He was in the kitchen, wrestling with a pan that had clearly declared mutiny. I leaned against the doorway, arms folded.
“You know, Potter, the flame goes under the food, not on top of it.”
He turned, spatula in hand, hair a mess. “You always this smug before breakfast?”
“Yes,” I said, stepping forward, “but only around you.”
He grinned. “Flattering.”
“I was aiming for honest.”
“Same thing, isn’t it?”
That’s how it always was between us. Banter sharp enough to draw blood, but soft beneath it. The world outside was full of people who still hated what I represented; inside these walls, he made it feel like I could be someone else entirely.
He slid a plate toward me—eggs, tragically overcooked. I sat, pretending to inspect them like a potions essay. “You’re trying to kill me.”

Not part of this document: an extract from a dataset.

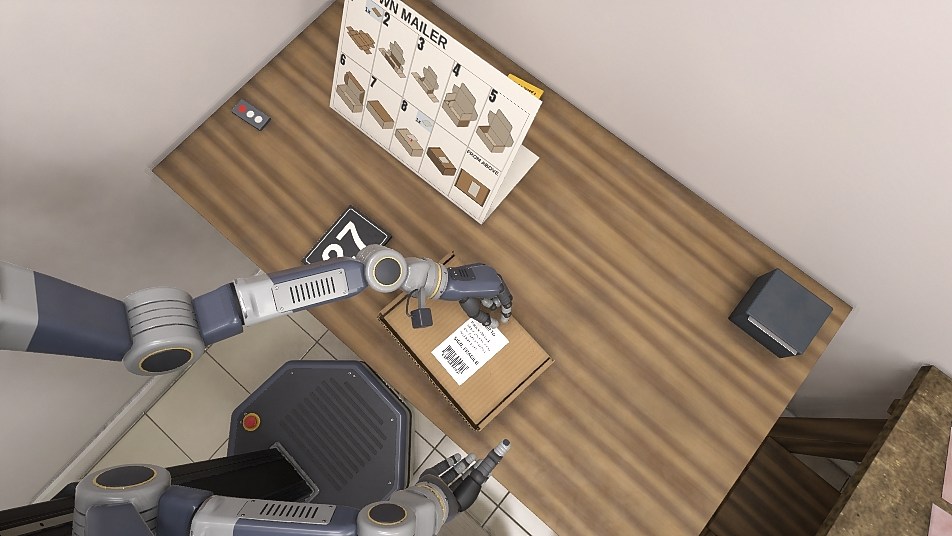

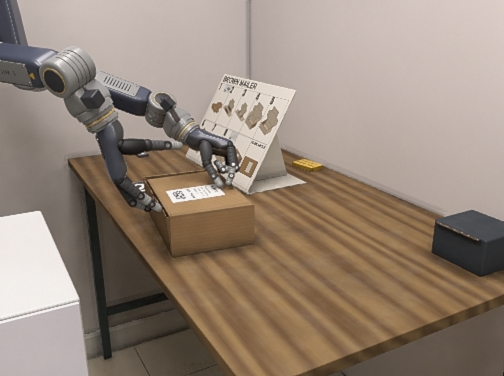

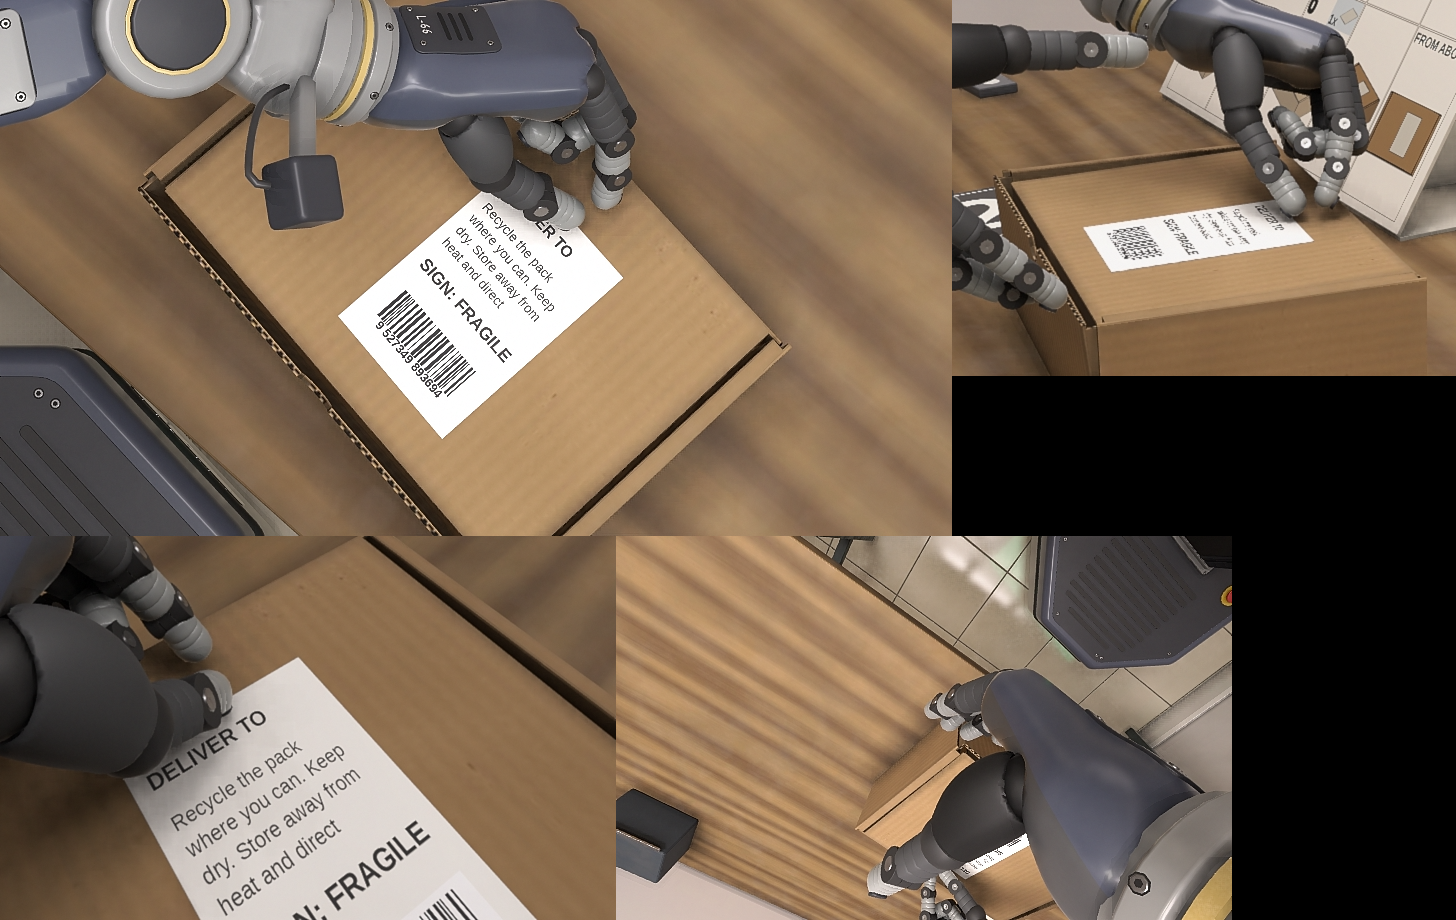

He laughed, dropping into the chair opposite me. “Eat it before it eats you.”
I did. And despite the taste, I smiled.
“See?” he said, nudging my knee under the table. “Told you I could make you smile.”
“You didn’t make me. I allowed it.”
He smirked. “I’ll take it.”
We talked for hours—nothing of importance. The new shop opening on Diagon Alley, how Weasley’s jokes were getting unbearable, the strange way owls sometimes flew sideways in heavy wind.
But it was the kind of talk that stitched small pieces of peace into a man who thought he didn’t deserve any.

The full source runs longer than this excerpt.